Wellington Restaurant Closures Hit Record High as Operating Costs Soar
Wellington’s dining scene faces its toughest year on record with restaurant closures hitting 23% in the past 12 months. Rising commercial rents and minimum wage increases are forcing beloved local eateries to shut their doors permanently.
- 23% of Wellington restaurants closed in the past year
- Commercial rents up 18% across CBD dining precincts
- Minimum wage increases added $47,000 annually to average restaurant wage bills
- Fine dining establishments hit hardest with 31% closure rate
- Casual dining showing more resilience at 19% closures
The numbers paint a stark picture for Wellington’s restaurant industry. Nearly one in four establishments has closed permanently since May 2025, marking the highest closure rate since records began in 1998.

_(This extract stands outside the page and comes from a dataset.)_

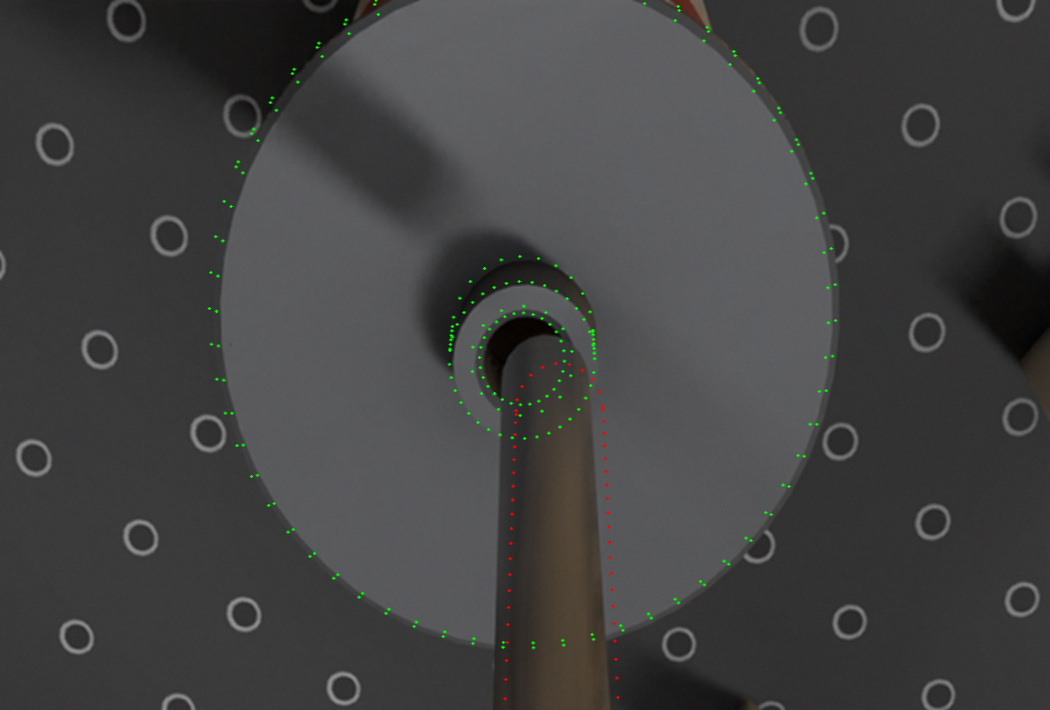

Wellington Restaurant Crisis by Numbers
“We’re seeing a perfect storm of cost pressures that’s decimating the hospitality sector,” says Restaurant Association CEO Marisa Bidois. “Commercial landlords are demanding rents that simply don’t align with post-pandemic trading realities.”

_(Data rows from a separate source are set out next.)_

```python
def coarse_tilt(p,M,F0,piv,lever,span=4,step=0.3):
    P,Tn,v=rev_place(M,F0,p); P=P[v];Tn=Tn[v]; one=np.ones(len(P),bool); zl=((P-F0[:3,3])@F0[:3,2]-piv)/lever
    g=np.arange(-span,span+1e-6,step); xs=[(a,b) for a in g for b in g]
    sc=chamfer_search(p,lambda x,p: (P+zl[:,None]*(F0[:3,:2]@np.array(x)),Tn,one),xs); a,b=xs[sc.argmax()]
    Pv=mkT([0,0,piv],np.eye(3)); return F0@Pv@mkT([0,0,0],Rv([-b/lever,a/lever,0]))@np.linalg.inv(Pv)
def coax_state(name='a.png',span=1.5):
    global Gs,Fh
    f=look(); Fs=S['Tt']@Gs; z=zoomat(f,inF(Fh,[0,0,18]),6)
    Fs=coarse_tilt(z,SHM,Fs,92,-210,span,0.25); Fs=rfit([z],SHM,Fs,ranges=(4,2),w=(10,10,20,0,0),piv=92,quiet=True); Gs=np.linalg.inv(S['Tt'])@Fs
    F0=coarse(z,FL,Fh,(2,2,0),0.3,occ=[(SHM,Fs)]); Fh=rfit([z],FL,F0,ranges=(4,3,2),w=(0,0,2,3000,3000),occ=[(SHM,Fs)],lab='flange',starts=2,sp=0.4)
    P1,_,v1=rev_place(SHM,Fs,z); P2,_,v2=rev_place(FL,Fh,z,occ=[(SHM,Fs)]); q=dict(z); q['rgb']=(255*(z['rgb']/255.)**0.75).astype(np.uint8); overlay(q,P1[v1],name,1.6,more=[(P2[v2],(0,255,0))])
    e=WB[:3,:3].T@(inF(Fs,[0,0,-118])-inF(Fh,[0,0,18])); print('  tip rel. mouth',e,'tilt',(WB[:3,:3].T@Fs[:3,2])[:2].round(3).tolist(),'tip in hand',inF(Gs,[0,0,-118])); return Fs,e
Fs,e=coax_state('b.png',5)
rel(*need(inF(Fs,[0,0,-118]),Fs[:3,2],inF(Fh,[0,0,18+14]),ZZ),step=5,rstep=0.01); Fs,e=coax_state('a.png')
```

The fine dining sector has been particularly brutal. High-end establishments along Courtenay Place and Cuba Street are closing at alarming rates, with many citing the impossibility of maintaining quality service while absorbing escalating overheads.
The landlord squeeze
Commercial property data shows CBD restaurant rents have jumped 18% year-on-year, with prime Courtenay Place sites now commanding $1,200 per square metre annually. Meanwhile, foot traffic remains 15% below pre-2020 levels.
“Landlords seem to believe Wellington’s dining scene will magically return to 2019 revenue levels,” explains hospitality consultant James Mitchell. “The maths simply doesn’t work when you’re paying premium rent for reduced customer numbers.”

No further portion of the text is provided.